His involvement in USA for Africa during the mid-1980s resulted in renewed interest in his music, culminating in a record deal with EMI. He subsequently released his first album of original material in over a decade, Paradise in Gazankulu, in 1988. The album contains ten protest songs against the South African former Apartheid policy and is his last studio album. In the same year Belafonte, as UNICEF Goodwill Ambassador, attended a symposium in Harare, Zimbabwe, to focus attention on child survival and development in Southern African countries. As part of the symposium, he performed a concert for UNICEF. A Kodak video crew filmed the concert, which was released as a 60-minute concert video titled "Global Carnival". It features many of the songs from the album Paradise in Gazankulu and some of his classic hits. Also in 1988, Tim Burton used "The Banana Boat Song" and "Jump in the Line" in his movie Beetlejuice.

Following a lengthy recording hiatus, An Evening with Harry Belafonte and Friends, a soundtrack and video of a televised concert, were released in 1997 by Island Records. The Long Road to Freedom: An Anthology of Black Music, a huge multi-artist project recorded by RCA during the 1960s and 1970s, was finally released by the label in 2001. Belafonte went on the Today Show to promote the album on September 11, 2001, and was interviewed by Katie Couric just minutes before the first plane hit the World Trade Center.[24] The album was nominated for the 2002 Grammy Awards for Best Boxed Recording Package, for Best Album Notes, and for Best Historical Album.

Belafonte received the Kennedy Center Honors in 1989. He was awarded the National Medal of Arts in 1994 and he won a Grammy Lifetime Achievement Award in 2000. He performed sold-out concerts globally through the 1950s to the 2000s. Owing to illness, he was forced to cancel a reunion tour with Nana Mouskouri planned for the spring and summer of 2003 following a tour in Europe. His last concert was a benefit concert for the Atlanta Opera on October 25, 2003. In a 2007 interview, he stated that he had since retired from performing.[25]
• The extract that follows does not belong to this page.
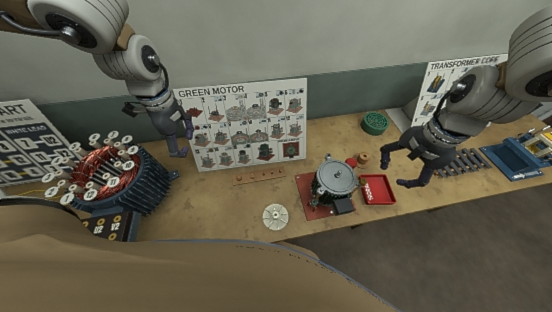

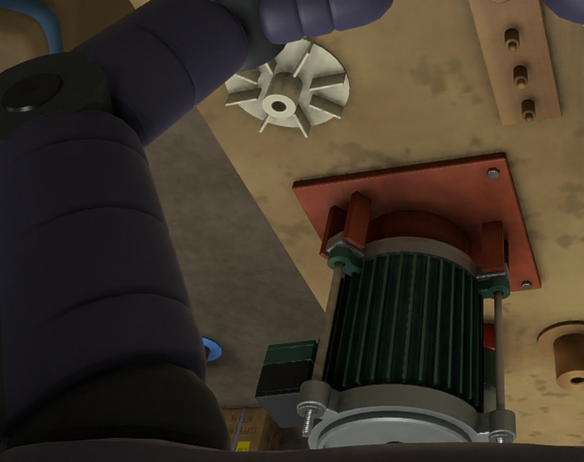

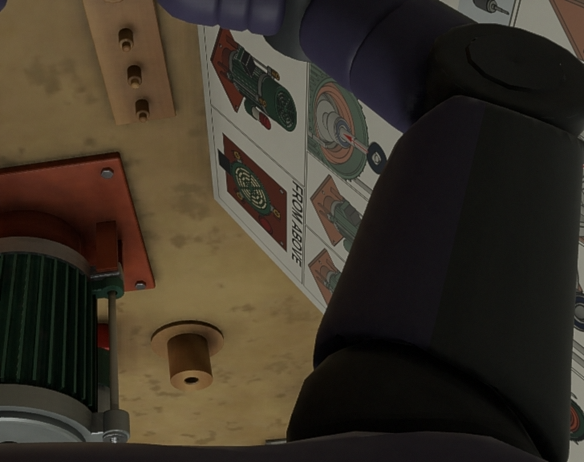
On January 29, 2013, Belafonte was the Keynote Speaker and 2013 Honoree for the MLK Celebration Series at the Rhode Island School of Design. Belafonte used his career and experiences with Dr. King to speak on the role of artists as activists.[26]

Belafonte was inducted as an honorary member of Phi Beta Sigma fraternity on January 11, 2014.[27]

In March 2014, he was awarded an honorary doctorate from Berklee College of Music in Boston.[28]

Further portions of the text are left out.